Michele Lee Golden
13 min readFeb 16, 2015

This thought piece explores the question: What does social leadership look like outside of organisations? Its aim is to offer a different perspective on social leadership and to stimulate new thinking and action amongst people, including freelancers, who aspire to create social change.

This piece is published as part of my Clore Social Fellowship. The Clore Social Leadership Programme develops people who they think can become leaders with the resilience, self-awareness and capabilities to tackle the social challenges of the 21st century. As part of the Programme, each Fellow is required to undertake a piece of practice-based research. The purpose of the research is to help develop Fellows’ skills as critical users of research, and to help develop the evidence base for the sector as a whole. The research focus, methodology and output are all chosen by the Fellow.

Why was I interested in this?

My initial motivation for doing this research was entirely personal.

When I started my fellowship I had been a freelance consultant for five years, working with public and social sector organisations — government bodies, charities and social enterprises — but sitting outside of them. I had questions about what this meant for me as a leader and my capacity to mobilise people to achieve social impact. I loved being a free agent, having the flexibility to choose my projects and control my own time, free of the bureaucracy and occasional dysfunction of an organisation. But could I be a freelance consultant and still be a leader?
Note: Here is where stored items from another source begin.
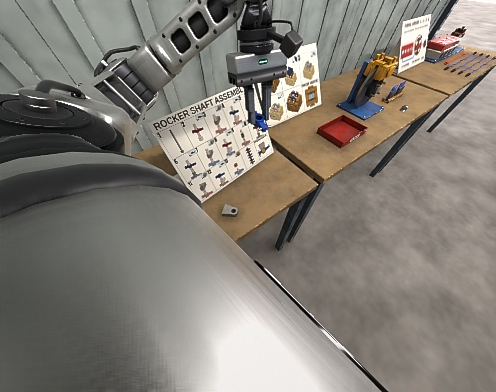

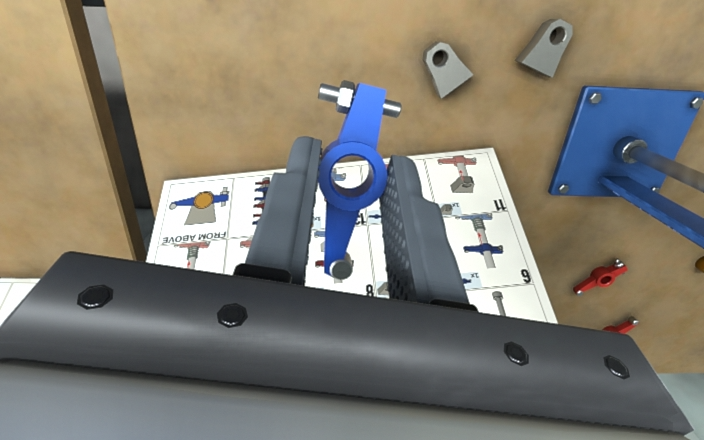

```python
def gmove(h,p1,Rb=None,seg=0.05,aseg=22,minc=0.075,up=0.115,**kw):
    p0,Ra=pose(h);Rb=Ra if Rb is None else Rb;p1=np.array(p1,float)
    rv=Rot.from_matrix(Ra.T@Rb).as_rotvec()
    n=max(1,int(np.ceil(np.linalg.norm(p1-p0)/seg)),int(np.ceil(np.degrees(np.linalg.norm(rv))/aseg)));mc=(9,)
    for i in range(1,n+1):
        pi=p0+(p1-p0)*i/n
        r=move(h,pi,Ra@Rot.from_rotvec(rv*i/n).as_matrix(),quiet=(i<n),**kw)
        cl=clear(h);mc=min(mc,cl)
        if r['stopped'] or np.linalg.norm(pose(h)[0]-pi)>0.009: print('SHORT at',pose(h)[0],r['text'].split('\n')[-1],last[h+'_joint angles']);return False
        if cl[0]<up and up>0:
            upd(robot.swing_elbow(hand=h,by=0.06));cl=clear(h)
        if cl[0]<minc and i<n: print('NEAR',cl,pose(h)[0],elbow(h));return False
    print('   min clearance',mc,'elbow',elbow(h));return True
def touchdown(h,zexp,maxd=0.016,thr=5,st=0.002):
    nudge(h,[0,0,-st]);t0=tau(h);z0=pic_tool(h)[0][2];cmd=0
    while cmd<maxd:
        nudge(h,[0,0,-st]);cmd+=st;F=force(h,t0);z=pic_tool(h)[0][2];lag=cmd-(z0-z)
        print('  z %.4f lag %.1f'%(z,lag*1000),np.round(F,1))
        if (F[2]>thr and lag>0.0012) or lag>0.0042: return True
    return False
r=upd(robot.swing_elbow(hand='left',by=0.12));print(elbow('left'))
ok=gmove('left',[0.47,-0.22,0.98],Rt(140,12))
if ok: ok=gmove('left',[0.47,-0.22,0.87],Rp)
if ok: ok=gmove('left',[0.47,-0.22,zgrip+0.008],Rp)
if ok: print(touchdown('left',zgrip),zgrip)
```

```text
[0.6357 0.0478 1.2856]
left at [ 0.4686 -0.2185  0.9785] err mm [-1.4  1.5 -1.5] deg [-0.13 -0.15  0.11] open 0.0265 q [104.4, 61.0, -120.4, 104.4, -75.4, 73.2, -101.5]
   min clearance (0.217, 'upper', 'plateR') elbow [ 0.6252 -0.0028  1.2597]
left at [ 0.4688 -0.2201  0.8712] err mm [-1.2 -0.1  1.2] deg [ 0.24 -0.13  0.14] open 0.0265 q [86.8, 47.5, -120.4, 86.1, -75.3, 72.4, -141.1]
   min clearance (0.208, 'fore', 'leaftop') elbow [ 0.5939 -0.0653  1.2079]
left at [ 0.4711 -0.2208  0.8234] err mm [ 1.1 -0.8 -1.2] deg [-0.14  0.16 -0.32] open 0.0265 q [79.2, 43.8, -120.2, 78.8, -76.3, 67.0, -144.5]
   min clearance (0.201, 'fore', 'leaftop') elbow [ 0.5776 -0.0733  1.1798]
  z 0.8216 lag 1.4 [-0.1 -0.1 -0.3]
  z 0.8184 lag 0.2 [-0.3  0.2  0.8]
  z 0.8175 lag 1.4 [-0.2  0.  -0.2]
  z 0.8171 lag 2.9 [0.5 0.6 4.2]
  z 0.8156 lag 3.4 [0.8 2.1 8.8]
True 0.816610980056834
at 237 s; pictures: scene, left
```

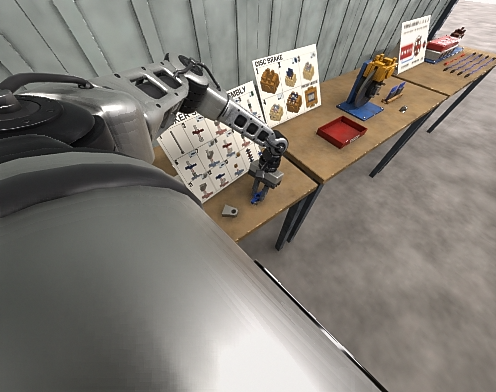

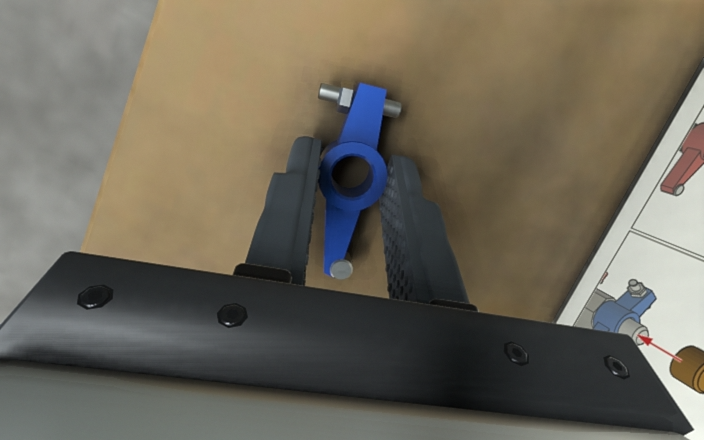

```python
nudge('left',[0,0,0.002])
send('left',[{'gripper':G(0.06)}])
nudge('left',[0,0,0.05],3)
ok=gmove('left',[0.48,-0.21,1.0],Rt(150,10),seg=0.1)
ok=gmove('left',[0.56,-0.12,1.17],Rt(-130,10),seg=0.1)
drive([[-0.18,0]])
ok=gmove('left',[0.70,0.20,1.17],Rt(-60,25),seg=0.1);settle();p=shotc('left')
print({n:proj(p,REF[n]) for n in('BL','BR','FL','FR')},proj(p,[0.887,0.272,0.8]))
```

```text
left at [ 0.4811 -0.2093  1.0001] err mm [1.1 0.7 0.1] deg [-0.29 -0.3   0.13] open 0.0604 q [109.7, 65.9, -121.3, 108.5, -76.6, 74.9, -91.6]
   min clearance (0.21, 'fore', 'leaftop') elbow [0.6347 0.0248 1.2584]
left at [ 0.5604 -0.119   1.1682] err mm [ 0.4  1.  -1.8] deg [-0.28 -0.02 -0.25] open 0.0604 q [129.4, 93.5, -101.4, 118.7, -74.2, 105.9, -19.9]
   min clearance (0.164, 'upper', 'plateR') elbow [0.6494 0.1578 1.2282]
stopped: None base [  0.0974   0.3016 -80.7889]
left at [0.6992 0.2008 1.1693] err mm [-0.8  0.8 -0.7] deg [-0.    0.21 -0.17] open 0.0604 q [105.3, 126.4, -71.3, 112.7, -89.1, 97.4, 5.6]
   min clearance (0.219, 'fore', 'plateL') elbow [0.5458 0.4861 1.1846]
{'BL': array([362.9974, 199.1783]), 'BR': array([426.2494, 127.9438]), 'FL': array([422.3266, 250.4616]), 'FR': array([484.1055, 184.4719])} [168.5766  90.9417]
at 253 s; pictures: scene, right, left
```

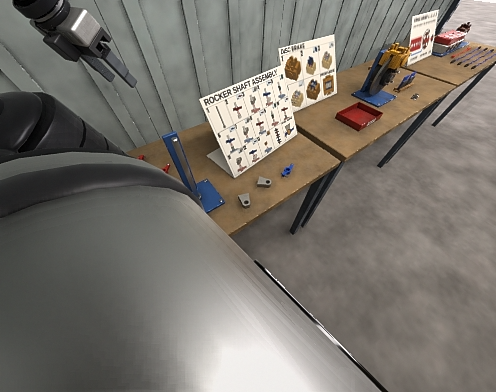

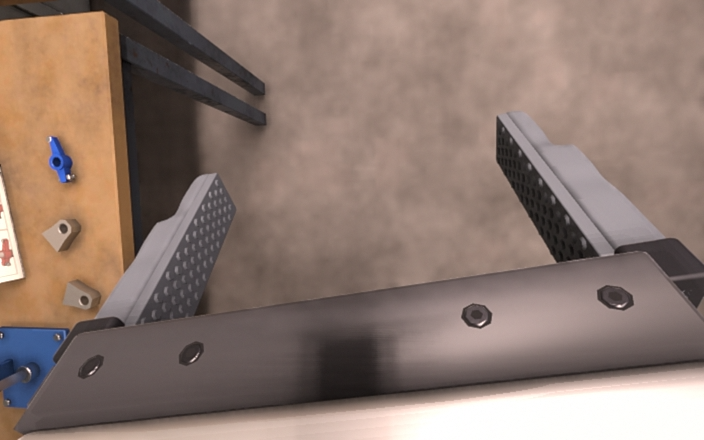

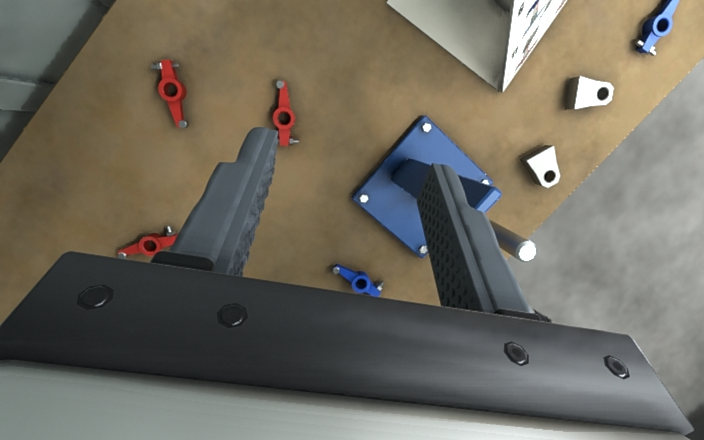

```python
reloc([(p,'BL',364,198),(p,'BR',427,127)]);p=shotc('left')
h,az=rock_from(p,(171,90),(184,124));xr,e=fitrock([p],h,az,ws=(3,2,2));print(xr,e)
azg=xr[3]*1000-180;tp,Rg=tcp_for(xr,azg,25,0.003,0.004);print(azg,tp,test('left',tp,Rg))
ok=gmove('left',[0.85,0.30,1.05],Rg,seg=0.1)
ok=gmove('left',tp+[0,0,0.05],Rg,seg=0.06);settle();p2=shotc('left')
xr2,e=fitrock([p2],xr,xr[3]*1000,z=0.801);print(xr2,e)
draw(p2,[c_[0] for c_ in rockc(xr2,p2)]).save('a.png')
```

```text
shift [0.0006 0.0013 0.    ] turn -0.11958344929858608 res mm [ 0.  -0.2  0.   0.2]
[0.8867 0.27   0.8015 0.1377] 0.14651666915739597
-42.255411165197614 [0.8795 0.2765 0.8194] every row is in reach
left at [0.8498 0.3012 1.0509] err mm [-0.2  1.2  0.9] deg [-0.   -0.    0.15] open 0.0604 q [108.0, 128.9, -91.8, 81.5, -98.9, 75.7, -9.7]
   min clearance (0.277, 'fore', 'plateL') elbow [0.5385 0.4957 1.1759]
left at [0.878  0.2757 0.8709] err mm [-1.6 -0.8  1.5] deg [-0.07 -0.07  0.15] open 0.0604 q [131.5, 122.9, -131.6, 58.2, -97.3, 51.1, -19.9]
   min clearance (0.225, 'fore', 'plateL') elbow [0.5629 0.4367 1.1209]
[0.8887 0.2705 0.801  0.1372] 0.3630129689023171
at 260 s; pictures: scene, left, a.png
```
Some of the early feedback I got was, more or less, no. To be a leader, I was told, I had to be rooted in an organisation as an employee or volunteer or trustee. My heart sank. Then my brain rioted. Surely that can’t be true, I thought. The definition of leadership can’t be that narrow. I decided to explore further and find out for myself: What does social leadership look like outside of organisations?

Why should anyone else be interested in this?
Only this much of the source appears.